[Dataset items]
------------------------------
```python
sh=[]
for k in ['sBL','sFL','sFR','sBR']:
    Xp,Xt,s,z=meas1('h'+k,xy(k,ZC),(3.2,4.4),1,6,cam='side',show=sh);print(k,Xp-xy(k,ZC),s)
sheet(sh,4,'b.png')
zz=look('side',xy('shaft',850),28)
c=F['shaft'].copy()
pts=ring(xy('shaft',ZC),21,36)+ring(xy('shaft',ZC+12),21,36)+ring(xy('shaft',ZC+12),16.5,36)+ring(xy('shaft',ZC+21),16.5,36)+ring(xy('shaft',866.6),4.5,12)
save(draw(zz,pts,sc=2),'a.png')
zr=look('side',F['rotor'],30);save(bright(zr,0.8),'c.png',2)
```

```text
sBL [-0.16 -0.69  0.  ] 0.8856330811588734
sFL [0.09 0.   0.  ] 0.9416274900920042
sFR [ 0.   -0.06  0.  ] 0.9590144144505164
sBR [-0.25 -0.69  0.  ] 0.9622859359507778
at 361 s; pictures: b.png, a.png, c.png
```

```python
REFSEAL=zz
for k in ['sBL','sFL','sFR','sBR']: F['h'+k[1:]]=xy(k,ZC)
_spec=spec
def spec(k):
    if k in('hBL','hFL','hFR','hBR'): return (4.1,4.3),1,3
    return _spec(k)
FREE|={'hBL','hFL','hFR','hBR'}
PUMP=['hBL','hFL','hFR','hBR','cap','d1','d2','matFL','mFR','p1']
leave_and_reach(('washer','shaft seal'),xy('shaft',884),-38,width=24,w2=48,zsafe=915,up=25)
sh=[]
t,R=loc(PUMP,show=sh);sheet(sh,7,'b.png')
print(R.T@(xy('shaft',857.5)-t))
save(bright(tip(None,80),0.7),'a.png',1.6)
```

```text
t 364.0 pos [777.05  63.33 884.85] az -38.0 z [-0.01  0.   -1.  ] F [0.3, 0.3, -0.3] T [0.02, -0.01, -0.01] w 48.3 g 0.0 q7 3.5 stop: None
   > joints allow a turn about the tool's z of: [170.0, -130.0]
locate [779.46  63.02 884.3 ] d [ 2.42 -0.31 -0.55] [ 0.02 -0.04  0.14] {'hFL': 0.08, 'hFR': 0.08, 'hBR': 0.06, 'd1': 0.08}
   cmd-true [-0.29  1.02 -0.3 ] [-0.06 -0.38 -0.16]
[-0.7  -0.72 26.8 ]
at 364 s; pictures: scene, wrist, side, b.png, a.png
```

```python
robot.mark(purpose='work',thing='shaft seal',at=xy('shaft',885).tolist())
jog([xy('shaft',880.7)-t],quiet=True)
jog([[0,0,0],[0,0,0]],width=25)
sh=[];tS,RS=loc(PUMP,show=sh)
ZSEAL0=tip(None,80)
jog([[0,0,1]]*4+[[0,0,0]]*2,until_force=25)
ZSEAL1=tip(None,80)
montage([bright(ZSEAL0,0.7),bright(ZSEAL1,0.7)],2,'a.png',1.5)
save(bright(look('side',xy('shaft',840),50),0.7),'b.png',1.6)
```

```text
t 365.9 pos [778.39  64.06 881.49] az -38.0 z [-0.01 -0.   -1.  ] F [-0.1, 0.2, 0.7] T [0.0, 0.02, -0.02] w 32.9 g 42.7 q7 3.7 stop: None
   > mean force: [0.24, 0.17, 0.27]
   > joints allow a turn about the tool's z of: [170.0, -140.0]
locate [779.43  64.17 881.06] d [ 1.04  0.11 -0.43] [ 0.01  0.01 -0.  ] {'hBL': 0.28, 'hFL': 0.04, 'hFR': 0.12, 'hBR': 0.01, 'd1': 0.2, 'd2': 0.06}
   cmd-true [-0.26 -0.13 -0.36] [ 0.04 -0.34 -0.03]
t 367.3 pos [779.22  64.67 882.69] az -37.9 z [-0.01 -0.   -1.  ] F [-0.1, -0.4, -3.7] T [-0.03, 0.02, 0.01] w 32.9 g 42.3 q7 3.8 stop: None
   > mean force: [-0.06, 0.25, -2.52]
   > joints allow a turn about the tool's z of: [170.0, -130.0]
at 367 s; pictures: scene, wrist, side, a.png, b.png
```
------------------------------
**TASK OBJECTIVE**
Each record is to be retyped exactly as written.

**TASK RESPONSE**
```python
sh=[]
for k in ['sBL','sFL','sFR','sBR']:
    Xp,Xt,s,z=meas1('h'+k,xy(k,ZC),(3.2,4.4),1,6,cam='side',show=sh);print(k,Xp-xy(k,ZC),s)
sheet(sh,4,'b.png')
zz=look('side',xy('shaft',850),28)
c=F['shaft'].copy()
pts=ring(xy('shaft',ZC),21,36)+ring(xy('shaft',ZC+12),21,36)+ring(xy('shaft',ZC+12),16.5,36)+ring(xy('shaft',ZC+21),16.5,36)+ring(xy('shaft',866.6),4.5,12)
save(draw(zz,pts,sc=2),'a.png')
zr=look('side',F['rotor'],30);save(bright(zr,0.8),'c.png',2)
```

```text
sBL [-0.16 -0.69  0.  ] 0.8856330811588734
sFL [0.09 0.   0.  ] 0.9416274900920042
sFR [ 0.   -0.06  0.  ] 0.9590144144505164
sBR [-0.25 -0.69  0.  ] 0.9622859359507778
at 361 s; pictures: b.png, a.png, c.png
```

```python
REFSEAL=zz
for k in ['sBL','sFL','sFR','sBR']: F['h'+k[1:]]=xy(k,ZC)
_spec=spec
def spec(k):
    if k in('hBL','hFL','hFR','hBR'): return (4.1,4.3),1,3
    return _spec(k)
FREE|={'hBL','hFL','hFR','hBR'}
PUMP=['hBL','hFL','hFR','hBR','cap','d1','d2','matFL','mFR','p1']
leave_and_reach(('washer','shaft seal'),xy('shaft',884),-38,width=24,w2=48,zsafe=915,up=25)
sh=[]
t,R=loc(PUMP,show=sh);sheet(sh,7,'b.png')
print(R.T@(xy('shaft',857.5)-t))
save(bright(tip(None,80),0.7),'a.png',1.6)
```

```text
t 364.0 pos [777.05  63.33 884.85] az -38.0 z [-0.01  0.   -1.  ] F [0.3, 0.3, -0.3] T [0.02, -0.01, -0.01] w 48.3 g 0.0 q7 3.5 stop: None
   > joints allow a turn about the tool's z of: [170.0, -130.0]
locate [779.46  63.02 884.3 ] d [ 2.42 -0.31 -0.55] [ 0.02 -0.04  0.14] {'hFL': 0.08, 'hFR': 0.08, 'hBR': 0.06, 'd1': 0.08}
   cmd-true [-0.29  1.02 -0.3 ] [-0.06 -0.38 -0.16]
[-0.7  -0.72 26.8 ]
at 364 s; pictures: scene, wrist, side, b.png, a.png
```

```python
robot.mark(purpose='work',thing='shaft seal',at=xy('shaft',885).tolist())
jog([xy('shaft',880.7)-t],quiet=True)
jog([[0,0,0],[0,0,0]],width=25)
sh=[];tS,RS=loc(PUMP,show=sh)
ZSEAL0=tip(None,80)
jog([[0,0,1]]*4+[[0,0,0]]*2,until_force=25)
ZSEAL1=tip(None,80)
montage([bright(ZSEAL0,0.7),bright(ZSEAL1,0.7)],2,'a.png',1.5)
save(bright(look('side',xy('shaft',840),50),0.7),'b.png',1.6)
```

```text
t 365.9 pos [778.39  64.06 881.49] az -38.0 z [-0.01 -0.   -1.  ] F [-0.1, 0.2, 0.7] T [0.0, 0.02, -0.02] w 32.9 g 42.7 q7 3.7 stop: None
   > mean force: [0.24, 0.17, 0.27]
   > joints allow a turn about the tool's z of: [170.0, -140.0]
locate [779.43  64.17 881.06] d [ 1.04  0.11 -0.43] [ 0.01  0.01 -0.  ] {'hBL': 0.28, 'hFL': 0.04, 'hFR': 0.12, 'hBR': 0.01, 'd1': 0.2, 'd2': 0.06}
   cmd-true [-0.26 -0.13 -0.36] [ 0.04 -0.34 -0.03]
t 367.3 pos [779.22  64.67 882.69] az -37.9 z [-0.01 -0.   -1.  ] F [-0.1, -0.4, -3.7] T [-0.03, 0.02, 0.01] w 32.9 g 42.3 q7 3.8 stop: None
   > mean force: [-0.06, 0.25, -2.52]
   > joints allow a turn about the tool's z of: [170.0, -130.0]
at 367 s; pictures: scene, wrist, side, a.png, b.png
```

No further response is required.